Raonic became the 15th man or woman in the tournament to withdraw, retire or lose by walkover.
Williams was impassive and flat on her feet in the early going against the No. 13-seeded Cibulkova, and the half-empty stands made for a sleepy atmosphere.
"Bor-ing!" one spectator shouted.
Williams said she has learned not to force showing emotion.
"It just kind of has to come," she said. "You can't be yelling, 'Come on!' after 40 unforced errors and you miss another shot. That's not going to necessarily work."
During changeovers, disco, salsa and Coldplay blared from the public address system, and something finally got Williams going. Her shots began landing consistently just inside the lines, and she won 10 consecutive points to surge ahead in the second set.
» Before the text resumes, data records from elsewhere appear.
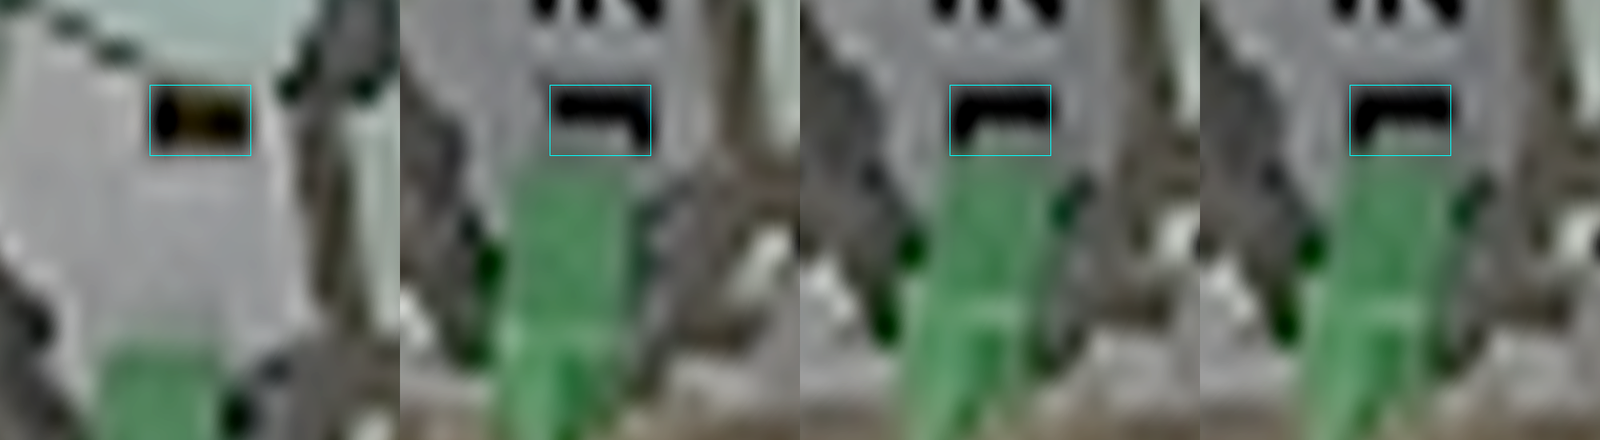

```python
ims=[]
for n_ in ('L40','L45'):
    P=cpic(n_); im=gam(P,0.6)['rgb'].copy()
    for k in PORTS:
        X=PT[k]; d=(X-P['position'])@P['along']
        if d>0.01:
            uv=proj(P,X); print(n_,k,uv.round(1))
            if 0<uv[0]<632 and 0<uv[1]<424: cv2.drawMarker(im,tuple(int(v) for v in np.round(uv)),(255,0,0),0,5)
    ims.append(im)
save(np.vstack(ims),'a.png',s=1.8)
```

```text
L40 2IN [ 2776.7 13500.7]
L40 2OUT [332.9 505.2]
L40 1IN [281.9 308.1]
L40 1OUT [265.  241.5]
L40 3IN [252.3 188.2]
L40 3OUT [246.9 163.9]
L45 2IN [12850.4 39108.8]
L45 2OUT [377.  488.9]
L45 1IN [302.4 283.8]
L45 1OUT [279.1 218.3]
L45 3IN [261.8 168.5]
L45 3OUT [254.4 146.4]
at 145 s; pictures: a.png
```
She let out a yell for the first time when she hit a backhand winner to reach set point, screaming encouragement at herself. The crowd responded with a roar of approval.
Williams won the next point with an ace, and when a replay confirmed the call to seal the set, she hollered again and spiked a spare ball.
Her father and coach, Richard, stroked his chin as he watched the comeback from the photographers' pit.
"I saw my dad on the sideline, and he was so calm and so relaxed," she said. "And I was just like, 'OK, Serena, you can do this.' I took that energy and started playing better."
Williams went ahead to stay by breaking serve at love for a 2-1 lead in the final set. After closing out the victory with a 116-mph ace, she swung her fist in satisfaction.
She acknowledged her demeanor may have seemed odd earlier.
"I look crazy because I'm constantly having an argument with myself," she said. "We're going back and forth and trying to figure things out. I'm talking to myself inside, and she's talking back and giving me lip. I give her a little attitude, and then I tell her she stinks, and she tells me to shut up. We get into it a little bit. Then we get along."
Williams arrived at the tournament site driving her Rolls Royce. She had ridden a bicycle to her previous match, borrowing it at her hotel because traffic gridlock on Key Biscayne made her fearful she might be late, then won easily.
"Maybe I should start riding a bike more often," she said.